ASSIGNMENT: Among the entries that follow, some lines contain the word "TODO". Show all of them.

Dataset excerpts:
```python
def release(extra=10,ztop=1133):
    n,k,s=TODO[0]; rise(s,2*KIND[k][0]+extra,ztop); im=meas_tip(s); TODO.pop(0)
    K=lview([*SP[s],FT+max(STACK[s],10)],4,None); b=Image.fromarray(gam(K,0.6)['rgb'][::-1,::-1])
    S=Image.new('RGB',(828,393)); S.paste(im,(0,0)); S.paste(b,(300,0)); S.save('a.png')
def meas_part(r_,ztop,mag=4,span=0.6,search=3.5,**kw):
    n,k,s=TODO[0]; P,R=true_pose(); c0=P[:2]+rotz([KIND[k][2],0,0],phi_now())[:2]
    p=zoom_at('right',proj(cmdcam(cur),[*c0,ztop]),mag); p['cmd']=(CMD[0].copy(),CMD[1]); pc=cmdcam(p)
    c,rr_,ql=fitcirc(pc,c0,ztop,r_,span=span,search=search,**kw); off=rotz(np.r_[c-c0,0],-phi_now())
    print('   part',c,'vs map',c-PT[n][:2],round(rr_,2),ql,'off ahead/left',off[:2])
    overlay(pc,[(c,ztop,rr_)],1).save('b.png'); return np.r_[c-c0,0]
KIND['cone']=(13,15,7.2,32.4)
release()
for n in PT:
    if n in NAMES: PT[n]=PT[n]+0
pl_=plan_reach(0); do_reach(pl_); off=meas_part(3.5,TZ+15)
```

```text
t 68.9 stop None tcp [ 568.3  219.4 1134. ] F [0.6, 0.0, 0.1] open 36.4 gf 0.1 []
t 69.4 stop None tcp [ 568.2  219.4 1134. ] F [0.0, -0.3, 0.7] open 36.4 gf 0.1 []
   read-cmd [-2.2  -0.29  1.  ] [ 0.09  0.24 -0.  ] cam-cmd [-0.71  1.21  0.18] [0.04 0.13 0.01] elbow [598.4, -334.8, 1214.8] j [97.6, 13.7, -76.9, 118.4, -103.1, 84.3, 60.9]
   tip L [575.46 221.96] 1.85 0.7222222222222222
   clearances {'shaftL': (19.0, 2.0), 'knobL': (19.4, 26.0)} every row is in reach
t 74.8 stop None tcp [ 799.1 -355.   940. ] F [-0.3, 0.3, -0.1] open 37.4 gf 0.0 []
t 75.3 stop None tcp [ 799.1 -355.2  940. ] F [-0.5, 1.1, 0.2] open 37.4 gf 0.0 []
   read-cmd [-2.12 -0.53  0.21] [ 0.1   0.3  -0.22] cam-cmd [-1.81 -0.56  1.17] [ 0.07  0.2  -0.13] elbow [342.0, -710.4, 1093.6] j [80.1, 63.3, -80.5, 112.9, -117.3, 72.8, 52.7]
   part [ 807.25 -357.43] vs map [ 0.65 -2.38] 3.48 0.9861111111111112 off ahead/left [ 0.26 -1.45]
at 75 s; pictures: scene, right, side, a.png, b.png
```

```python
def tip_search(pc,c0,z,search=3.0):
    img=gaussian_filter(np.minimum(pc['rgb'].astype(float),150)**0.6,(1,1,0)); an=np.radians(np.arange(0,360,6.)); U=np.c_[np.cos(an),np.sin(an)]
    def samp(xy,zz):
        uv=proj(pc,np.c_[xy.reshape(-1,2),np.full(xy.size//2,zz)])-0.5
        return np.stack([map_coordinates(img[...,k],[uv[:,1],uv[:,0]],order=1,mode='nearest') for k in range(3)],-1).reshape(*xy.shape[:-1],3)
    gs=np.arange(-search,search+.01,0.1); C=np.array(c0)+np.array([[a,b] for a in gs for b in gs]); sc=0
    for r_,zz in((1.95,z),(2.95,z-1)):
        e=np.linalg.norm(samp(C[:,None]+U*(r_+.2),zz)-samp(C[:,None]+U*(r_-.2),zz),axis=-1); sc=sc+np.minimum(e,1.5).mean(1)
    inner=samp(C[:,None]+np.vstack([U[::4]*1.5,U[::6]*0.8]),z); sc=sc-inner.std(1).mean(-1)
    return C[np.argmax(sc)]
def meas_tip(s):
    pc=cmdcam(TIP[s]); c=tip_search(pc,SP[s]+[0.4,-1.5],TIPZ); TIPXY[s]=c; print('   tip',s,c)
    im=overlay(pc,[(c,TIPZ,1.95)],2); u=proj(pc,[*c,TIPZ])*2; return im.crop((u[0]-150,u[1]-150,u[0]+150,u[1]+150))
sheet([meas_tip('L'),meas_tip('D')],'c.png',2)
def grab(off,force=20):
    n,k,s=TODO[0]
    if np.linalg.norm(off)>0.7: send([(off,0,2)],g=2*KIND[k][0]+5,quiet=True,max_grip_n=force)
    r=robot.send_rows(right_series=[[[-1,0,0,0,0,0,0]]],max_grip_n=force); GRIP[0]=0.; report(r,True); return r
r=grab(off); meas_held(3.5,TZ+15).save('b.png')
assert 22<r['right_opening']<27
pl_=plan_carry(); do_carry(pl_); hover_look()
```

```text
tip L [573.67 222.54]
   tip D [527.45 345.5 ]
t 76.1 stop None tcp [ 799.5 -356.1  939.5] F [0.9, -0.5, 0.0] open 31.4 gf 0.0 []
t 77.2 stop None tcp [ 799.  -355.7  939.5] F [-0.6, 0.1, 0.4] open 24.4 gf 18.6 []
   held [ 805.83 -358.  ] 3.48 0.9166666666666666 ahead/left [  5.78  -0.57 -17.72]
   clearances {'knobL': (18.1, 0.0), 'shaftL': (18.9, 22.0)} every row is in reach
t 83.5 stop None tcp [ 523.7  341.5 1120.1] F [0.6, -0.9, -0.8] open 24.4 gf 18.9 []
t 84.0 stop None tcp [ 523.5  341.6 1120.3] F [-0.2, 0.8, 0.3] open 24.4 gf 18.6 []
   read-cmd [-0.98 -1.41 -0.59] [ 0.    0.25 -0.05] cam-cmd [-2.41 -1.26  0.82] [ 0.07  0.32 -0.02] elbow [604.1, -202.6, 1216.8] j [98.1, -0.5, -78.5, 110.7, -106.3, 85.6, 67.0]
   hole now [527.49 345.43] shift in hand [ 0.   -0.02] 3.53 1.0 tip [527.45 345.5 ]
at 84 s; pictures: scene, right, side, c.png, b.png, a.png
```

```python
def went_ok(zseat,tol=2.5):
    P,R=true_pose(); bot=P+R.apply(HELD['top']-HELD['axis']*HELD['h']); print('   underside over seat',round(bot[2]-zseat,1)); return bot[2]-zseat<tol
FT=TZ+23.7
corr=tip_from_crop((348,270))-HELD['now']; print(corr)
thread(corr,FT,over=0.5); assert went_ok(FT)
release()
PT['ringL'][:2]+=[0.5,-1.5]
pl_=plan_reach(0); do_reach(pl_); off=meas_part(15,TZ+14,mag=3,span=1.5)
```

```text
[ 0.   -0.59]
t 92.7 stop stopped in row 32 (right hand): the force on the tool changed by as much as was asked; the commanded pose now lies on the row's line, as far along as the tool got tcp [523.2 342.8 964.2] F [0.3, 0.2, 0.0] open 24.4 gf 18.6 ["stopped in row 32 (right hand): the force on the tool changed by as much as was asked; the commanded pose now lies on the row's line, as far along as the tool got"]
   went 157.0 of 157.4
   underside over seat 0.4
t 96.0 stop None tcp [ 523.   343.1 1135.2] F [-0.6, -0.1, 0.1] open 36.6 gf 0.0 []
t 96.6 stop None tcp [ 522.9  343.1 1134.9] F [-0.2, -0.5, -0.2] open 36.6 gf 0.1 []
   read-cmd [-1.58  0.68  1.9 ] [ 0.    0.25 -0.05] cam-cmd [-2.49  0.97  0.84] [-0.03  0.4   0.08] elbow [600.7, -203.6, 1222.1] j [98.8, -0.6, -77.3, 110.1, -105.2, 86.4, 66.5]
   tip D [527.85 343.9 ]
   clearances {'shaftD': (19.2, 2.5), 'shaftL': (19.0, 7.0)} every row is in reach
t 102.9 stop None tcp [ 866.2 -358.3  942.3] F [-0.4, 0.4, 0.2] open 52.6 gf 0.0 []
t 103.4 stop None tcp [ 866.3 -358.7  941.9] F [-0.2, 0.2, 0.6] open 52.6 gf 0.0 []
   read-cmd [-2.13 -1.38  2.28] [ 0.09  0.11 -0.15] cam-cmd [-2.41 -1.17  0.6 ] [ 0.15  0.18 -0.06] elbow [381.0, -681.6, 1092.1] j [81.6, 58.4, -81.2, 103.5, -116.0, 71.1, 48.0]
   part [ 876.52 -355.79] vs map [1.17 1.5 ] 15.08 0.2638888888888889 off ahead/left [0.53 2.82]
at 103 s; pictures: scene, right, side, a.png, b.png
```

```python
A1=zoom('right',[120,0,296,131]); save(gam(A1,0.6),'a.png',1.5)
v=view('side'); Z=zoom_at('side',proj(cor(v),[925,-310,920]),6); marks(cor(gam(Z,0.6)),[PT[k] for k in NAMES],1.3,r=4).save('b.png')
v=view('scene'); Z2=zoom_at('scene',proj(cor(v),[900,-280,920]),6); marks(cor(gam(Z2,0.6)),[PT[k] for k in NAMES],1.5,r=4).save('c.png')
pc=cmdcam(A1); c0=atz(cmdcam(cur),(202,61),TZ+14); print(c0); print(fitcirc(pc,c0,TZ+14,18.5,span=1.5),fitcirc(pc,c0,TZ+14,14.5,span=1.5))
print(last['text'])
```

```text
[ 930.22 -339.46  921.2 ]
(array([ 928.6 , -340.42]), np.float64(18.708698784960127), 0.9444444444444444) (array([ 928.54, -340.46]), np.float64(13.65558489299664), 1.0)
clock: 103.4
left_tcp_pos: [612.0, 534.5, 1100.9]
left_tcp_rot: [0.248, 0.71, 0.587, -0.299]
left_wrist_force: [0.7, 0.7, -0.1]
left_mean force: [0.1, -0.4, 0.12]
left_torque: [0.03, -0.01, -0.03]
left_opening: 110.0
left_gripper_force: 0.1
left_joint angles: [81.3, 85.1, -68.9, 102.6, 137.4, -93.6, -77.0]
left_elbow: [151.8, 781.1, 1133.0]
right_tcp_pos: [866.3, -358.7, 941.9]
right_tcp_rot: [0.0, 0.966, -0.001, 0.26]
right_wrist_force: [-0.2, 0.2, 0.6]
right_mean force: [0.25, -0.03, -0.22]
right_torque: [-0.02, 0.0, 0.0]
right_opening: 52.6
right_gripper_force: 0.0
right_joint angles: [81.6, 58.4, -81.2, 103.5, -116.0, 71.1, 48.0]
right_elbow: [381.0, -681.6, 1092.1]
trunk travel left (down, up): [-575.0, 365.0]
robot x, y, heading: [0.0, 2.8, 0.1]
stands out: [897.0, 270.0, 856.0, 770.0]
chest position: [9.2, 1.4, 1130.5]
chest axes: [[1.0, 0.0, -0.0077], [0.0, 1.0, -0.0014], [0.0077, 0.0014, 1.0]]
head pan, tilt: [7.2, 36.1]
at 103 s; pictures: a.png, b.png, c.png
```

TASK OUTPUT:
    n,k,s=TODO[0]; rise(s,2*KIND[k][0]+extra,ztop); im=meas_tip(s); TODO.pop(0)
    n,k,s=TODO[0]; P,R=true_pose(); c0=P[:2]+rotz([KIND[k][2],0,0],phi_now())[:2]
    n,k,s=TODO[0]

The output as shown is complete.